La droga ya debería de haberse diluido en su sangre, pensó con preocupación. Y estaba afectando a sus sentidos; las aristas que delimitaban los edificios y las personas se movían hacia él como cayendo, cayendo, cayendo desde el Metacampo. La luna se esconde tras fases crípticas, procelosas. Se acerca a este nivel rápidamente…

—¡Eh, el esclavo! ¡Baila!

¿Qué?

—¡Baila, esclavo! Tú eres hoy aquí el bufón, el payaso. ¡El único que puede reírse del Emperador sin morir crucificado! ¡Qué gran poder, qué gran hazaña!

Evan tropezó y cayó. El público rió, coreando su torpeza. Una corona de espinas de oro apareció en su frente. Los soldados estaban arrodillados frente a él y le rendían pleitesía. Otra pastilla cambió de manos.

—Ahora el esclavo es rey. ¿Qué otras maravillas veremos hoy, Señor? ¿Qué más secretos nos reserva la noche? —gritó la tea viviente. Sus ropas cayeron. El actor que había debajo tenía pechos de mujer y fortaleza de sátiro. Su órgano se elevó, enhiesto, dispuesto a clavarse en el cielo. Tenía agujas y aristas afiladas como un arma de guerra.

—¡Baila, rey, baila! —Un tomate se estrelló en su cara. De repente, un momento de lucidez:

La baliza. Siento su presencia. Fedra, a ti también te escucho, oigo tu dolor. ¿Qué te están haciendo?

… (dolor, dolor, dolor, dolor, dolor; ya no quedan lágrimas sólo vergüenza quiero morir)…

Enfocó la vista y vio que varios actores nuevos habían salido a escena. Uno de ellos era un fantasma, una figura translúcida que hacía de Hamlet en aquella tragedia. No, de Hamlet no. Del fantasma de su padre muerto.

Era una imagen llena de grano, inconstante, parpadeando veinticuatro veces por segundo. Como una proyección hecha a partir de celuloide primitivo: sulfuro de plata. Estaba en blanco y negro.

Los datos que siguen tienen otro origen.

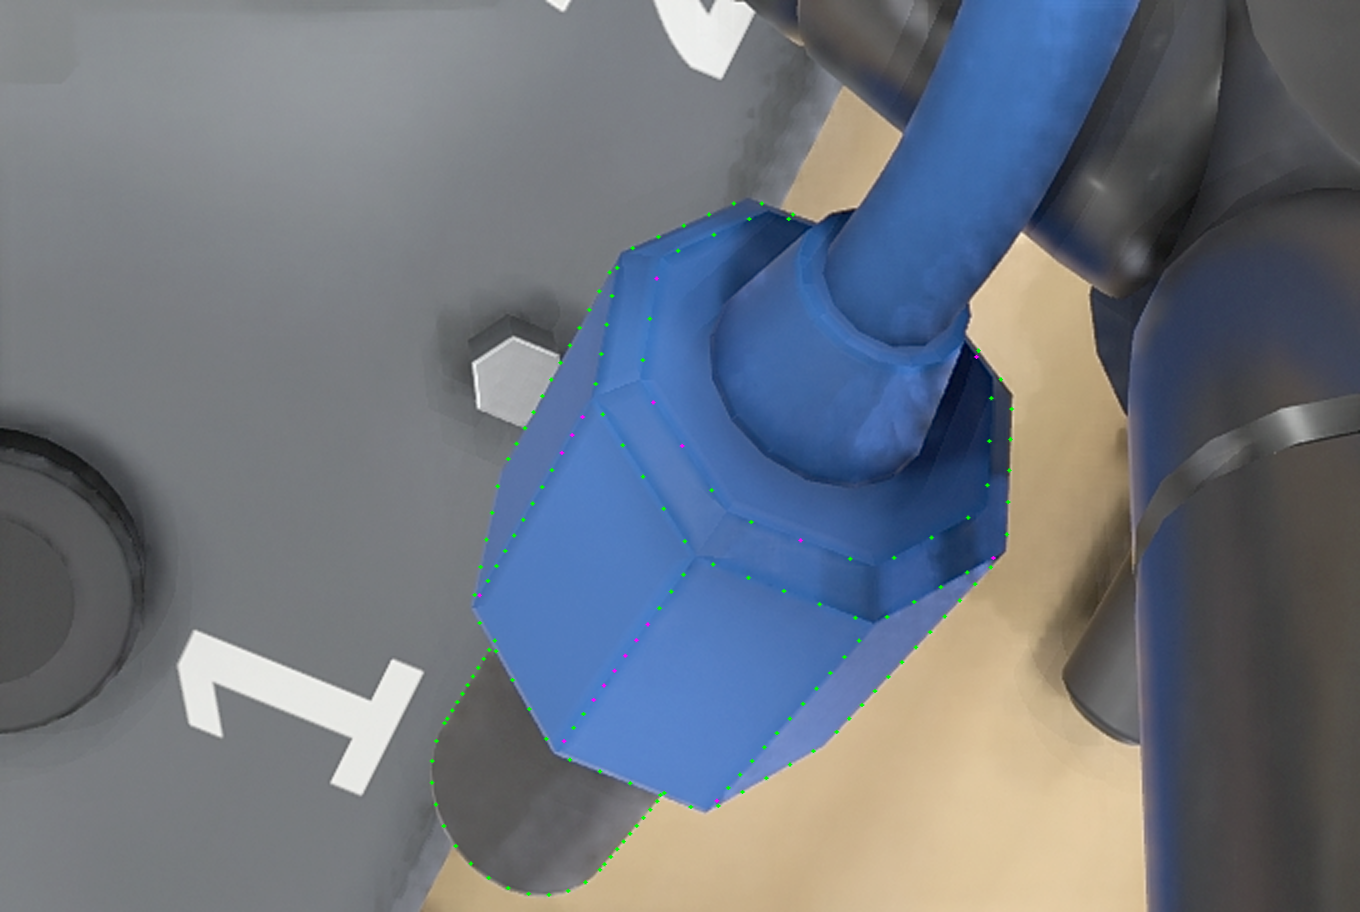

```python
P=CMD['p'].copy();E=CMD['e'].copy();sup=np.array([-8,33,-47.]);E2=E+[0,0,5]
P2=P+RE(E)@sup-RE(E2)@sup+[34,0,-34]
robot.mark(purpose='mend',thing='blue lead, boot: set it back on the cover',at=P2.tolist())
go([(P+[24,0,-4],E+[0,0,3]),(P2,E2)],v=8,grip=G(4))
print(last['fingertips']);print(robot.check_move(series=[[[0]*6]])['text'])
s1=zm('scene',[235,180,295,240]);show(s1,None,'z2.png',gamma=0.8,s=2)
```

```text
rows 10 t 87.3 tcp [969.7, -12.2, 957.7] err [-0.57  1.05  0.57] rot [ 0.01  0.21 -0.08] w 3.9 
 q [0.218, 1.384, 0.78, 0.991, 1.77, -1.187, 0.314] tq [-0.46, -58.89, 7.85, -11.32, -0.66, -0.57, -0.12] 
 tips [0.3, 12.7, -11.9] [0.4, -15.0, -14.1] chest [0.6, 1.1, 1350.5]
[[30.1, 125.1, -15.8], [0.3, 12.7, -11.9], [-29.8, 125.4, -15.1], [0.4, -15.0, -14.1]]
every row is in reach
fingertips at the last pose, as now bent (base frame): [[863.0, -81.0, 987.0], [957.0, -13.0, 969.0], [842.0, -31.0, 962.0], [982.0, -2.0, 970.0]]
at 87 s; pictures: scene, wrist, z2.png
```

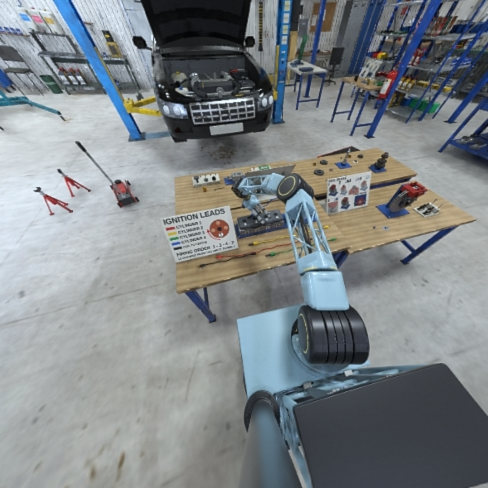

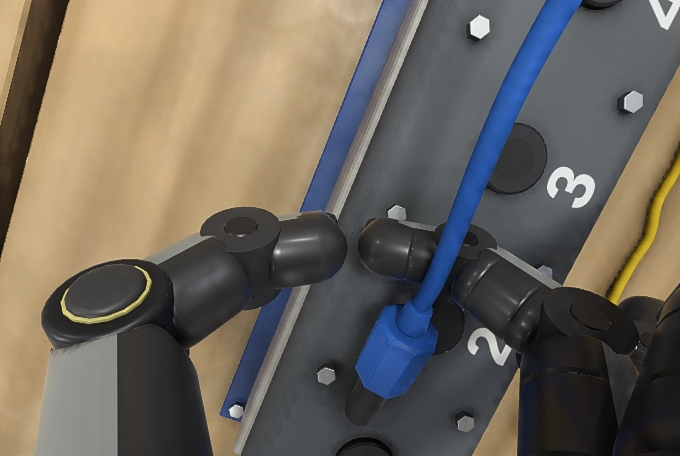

La sensación era muy fuerte ahora. El holovóder/padre de Hamlet emitía la señal de baliza. Llegaba a él con claridad desde el Metacampo gracias al extracto de gak. Él era el padre de Fedra, el ninot. No un clon como los que había en la piscina, sino uno de los holos que había detrás.

Fedra…

Su grito de auxilio le arrastró con armónicos de pavorosa impotencia, con imágenes texturadas de sangre y vergüenza. Ya no era una mujer, sino un animal, un recipiente para el odio y la semilla bastarda de una docena de hombres, un trozo de carne que se retorcía en el suelo manchado de barro y semen.

¡Fedra!, exclamó algo al fondo de su mente, haciéndole reaccionar.

Propinó un empellón al soldado que le escoltaba y le arrebató el gladio. Con un grito se lanzó hacia el hombre obeso y le golpeó con fuerza en el pecho. Sin aliento, el gordo se derrumbó. Las pastillas saltaron de su mano a la de Evan, que las hizo desaparecer en su boca con una arcada. Burbujearon derritiéndose en su lengua como esporas de ácido.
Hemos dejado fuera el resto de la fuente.